To escape his lisp and a limp wrist “outing me as a fag” James as a boy hid away in Dickens’s London, Huck Finn’s Mississippi River or Professor Xavier’s School for Gifted Youngsters; as a young man he hid in the church but then he read Salman Rushdie’s Shame hidden between his leather bible covers:

“I had never read anything like it. It was like a hand grenade inside a tulip. Its prose was so audacious, its reality so unhinged, that you didn’t see at first how pointedly political and just plain furious it was. It made me realize that the present was something I could write my way out of. And so I started writing for the first time since college, but kept it quiet because none of it was holy.”            The New York Times Magazine March 10 2015

Marlon James (born 24 November 1970) is from Kingston, Jamaica. Both parents were in the police force; his mother became a detective, his father a lawyer. Three quarters of the university population were female; a literary or academic career for a man seemed foolhardy; James studied just that; and life off campus was also tricky: he was fearful of becoming a victim of the local rage against “batty boys” – gay men.

“I knew I had to leave my home country — whether in a coffin or on a plane.”

The men haven’t touched you yet but you’ve already blamed yourself, you stupid naïve little bitch this is how man in uniform rape a woman, when you still think they are there to take your cat out of a tree, like this is a Dick and Dora story.

 “The more I second-guess, the more afraid I get. The more overcorrecting I do, the more I second-guess myself, the less risky I get. Half of the risks that are in this novel would not have happened if I stopped to think about it.”

[Risking what?]

“Risking excess. Meaning: two back-to-back explicit gay sex scenes near each other, or seven-page sentences, or a climactic moment in a novel written in free verse. Things like that. It just felt right. I didn’t think about it. I just went into it.”

Well, Marlon, you should’ve thought about it, or at least your editor should’ve, someone should’ve. No, seven-page sentences are not enjoyable, and just because there’s no punctuation doesn’t make it a sentence; it’s just seven pages full of words that at the end of the seventh don’t mean anything. The free verse “climactic moment” works, to a point, but that it comes just before the half-way mark is annoying: what’s all that stuff that comes after it? I lost interest. Even the sex-scenes don’t make it worthwhile.

If you attempt it, sit up straight in good light; be alert; don’t you dare read it lying down; read it in large chunks; set yourself page goals; turn off your phone and TV; send away the kids and tie up the dog; turn off your grammar gene if you have one; better still, put on the alarm and get up in the middle of the night when everyone and everything is playing dead and sink yourself in it.

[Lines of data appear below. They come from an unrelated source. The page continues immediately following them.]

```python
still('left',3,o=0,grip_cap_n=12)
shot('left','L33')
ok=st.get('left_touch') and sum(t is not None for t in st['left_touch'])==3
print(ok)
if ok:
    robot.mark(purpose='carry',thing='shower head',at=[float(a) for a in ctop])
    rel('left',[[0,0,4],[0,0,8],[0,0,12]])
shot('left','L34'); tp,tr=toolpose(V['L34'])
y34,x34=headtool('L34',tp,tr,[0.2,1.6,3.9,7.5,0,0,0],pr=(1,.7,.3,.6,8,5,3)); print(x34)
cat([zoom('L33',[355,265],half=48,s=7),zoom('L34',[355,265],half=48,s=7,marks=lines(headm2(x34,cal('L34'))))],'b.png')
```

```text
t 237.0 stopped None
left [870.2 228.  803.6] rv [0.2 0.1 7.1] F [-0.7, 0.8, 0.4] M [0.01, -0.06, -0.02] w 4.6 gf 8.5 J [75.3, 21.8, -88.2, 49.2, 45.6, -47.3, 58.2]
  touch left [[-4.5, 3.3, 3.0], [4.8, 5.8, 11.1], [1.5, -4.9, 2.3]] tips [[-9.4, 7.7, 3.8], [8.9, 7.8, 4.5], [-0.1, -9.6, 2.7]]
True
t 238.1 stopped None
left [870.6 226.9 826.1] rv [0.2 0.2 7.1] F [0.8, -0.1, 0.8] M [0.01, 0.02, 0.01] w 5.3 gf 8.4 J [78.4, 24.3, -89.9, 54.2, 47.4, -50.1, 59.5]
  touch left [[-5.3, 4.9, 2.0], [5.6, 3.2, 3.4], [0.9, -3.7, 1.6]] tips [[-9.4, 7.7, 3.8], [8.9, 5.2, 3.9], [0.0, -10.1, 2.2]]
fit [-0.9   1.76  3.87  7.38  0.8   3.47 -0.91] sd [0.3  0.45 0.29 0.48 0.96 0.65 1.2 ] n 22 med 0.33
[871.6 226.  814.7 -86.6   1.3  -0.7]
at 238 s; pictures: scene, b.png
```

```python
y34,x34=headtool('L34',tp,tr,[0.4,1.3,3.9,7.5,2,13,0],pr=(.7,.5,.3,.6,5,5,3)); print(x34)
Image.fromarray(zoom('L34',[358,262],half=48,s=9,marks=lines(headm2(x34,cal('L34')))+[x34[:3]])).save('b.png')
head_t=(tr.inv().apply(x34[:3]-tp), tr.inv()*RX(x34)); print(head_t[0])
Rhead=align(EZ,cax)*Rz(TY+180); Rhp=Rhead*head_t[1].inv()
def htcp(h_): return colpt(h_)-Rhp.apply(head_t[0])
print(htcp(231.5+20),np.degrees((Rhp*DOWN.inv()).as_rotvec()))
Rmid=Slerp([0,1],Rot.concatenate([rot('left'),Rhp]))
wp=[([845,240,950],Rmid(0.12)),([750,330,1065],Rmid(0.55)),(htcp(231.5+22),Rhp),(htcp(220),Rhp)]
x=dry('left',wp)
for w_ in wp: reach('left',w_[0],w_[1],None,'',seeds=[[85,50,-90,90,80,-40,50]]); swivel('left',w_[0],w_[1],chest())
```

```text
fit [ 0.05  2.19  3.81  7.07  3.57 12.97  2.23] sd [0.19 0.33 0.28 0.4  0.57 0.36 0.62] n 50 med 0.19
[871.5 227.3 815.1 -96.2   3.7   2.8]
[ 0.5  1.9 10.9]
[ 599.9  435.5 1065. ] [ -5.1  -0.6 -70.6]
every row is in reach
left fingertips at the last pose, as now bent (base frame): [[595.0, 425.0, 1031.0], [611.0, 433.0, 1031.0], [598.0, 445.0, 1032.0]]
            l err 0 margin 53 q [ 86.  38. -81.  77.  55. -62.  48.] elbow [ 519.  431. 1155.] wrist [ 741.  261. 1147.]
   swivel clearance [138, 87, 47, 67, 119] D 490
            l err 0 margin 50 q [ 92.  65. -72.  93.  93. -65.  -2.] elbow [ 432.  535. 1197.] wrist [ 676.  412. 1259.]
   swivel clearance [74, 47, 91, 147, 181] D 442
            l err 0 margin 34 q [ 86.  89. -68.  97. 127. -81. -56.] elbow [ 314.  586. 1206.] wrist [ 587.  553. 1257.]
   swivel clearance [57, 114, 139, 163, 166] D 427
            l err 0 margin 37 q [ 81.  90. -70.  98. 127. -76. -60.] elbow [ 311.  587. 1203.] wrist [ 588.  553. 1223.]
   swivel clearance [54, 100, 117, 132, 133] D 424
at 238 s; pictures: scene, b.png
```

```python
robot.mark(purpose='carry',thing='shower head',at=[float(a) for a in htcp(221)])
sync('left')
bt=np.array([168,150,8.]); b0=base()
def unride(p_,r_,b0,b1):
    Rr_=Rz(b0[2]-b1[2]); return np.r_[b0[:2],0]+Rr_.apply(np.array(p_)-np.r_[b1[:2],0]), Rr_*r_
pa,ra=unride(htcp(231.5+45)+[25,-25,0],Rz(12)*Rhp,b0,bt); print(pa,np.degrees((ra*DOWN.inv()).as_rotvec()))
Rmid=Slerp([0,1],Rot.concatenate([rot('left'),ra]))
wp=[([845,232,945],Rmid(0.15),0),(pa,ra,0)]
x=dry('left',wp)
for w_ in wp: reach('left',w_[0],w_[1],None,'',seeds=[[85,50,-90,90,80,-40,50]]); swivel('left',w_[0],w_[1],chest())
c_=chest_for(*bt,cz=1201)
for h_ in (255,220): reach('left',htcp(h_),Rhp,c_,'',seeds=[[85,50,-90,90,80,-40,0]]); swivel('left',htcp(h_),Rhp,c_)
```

Marlon James is currently teaching literature at Macalester College in St Paul, Minnesota; writing a fantasy novel Black Leopard, Red Wolf, the first in a series; and working on the screenplay with Eric Roth (Munich, The Curious Case of Benjamin Button) for a TV series of  …Seven Killings to be produced by HBO, which is encouraging since they may be able to decipher the narrative and elide the vast cacophony of words that gets in the way of it. Television is narrative.

“I didn’t set out thinking, [like some say] I’m going to push the boundaries of what is a novel. If anything, I did the reverse. I’m like, “I’m going to stop thinking about the novel and just write and go wherever feels right at the time.” Yeah, right, Marlon.